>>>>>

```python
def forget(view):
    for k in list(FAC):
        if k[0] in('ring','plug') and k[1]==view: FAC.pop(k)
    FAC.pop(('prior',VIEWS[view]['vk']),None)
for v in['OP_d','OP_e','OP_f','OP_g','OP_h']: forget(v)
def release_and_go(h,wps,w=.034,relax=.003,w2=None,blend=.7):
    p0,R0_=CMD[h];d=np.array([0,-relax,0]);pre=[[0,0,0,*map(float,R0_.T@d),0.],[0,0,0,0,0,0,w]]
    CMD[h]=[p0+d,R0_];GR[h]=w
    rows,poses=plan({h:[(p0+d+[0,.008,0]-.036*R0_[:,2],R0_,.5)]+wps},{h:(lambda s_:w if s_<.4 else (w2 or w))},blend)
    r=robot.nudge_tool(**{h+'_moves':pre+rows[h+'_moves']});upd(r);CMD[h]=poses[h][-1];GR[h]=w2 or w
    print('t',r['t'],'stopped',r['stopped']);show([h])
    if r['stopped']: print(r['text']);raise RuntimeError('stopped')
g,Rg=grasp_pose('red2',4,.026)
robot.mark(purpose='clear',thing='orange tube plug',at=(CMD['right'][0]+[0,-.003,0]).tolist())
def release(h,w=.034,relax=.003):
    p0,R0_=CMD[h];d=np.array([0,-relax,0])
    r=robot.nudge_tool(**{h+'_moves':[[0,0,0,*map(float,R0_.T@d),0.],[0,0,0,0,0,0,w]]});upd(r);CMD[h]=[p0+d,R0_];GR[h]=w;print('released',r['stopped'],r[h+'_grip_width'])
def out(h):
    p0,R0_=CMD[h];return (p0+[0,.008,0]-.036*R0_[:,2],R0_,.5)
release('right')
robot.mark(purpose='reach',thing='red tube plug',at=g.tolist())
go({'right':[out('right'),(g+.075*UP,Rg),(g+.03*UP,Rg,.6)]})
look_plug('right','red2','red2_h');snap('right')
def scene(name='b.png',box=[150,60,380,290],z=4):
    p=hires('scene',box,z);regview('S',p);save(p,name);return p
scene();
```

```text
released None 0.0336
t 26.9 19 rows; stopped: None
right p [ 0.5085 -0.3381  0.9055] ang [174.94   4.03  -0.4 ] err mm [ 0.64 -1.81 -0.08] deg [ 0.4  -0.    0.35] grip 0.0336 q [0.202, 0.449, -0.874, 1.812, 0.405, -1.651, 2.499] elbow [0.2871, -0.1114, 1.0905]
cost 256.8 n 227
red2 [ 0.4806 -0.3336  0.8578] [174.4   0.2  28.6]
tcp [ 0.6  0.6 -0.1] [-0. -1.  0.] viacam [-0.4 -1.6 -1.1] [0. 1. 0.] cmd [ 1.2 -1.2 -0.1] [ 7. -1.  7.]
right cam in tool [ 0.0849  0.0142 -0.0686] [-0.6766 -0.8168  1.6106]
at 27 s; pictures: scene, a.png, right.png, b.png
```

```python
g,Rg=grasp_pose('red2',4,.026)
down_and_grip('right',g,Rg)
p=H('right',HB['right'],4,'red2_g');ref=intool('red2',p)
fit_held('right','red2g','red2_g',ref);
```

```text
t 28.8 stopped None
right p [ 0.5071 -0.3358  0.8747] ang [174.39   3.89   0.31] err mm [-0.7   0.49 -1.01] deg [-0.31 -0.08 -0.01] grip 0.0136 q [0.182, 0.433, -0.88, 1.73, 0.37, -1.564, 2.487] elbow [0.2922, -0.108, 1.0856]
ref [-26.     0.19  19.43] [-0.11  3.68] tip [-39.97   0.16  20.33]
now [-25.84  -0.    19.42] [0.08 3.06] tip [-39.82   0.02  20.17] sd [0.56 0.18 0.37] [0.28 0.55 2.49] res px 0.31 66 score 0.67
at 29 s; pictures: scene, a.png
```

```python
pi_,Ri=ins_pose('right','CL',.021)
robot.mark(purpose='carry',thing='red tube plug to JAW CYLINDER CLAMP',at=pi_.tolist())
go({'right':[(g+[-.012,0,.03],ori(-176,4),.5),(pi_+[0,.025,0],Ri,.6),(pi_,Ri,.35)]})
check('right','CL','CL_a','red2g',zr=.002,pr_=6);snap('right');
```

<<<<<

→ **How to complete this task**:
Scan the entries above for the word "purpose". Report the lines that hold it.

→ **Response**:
robot.mark(purpose='clear',thing='orange tube plug',at=(CMD['right'][0]+[0,-.003,0]).tolist())
robot.mark(purpose='reach',thing='red tube plug',at=g.tolist())
robot.mark(purpose='carry',thing='red tube plug to JAW CYLINDER CLAMP',at=pi_.tolist())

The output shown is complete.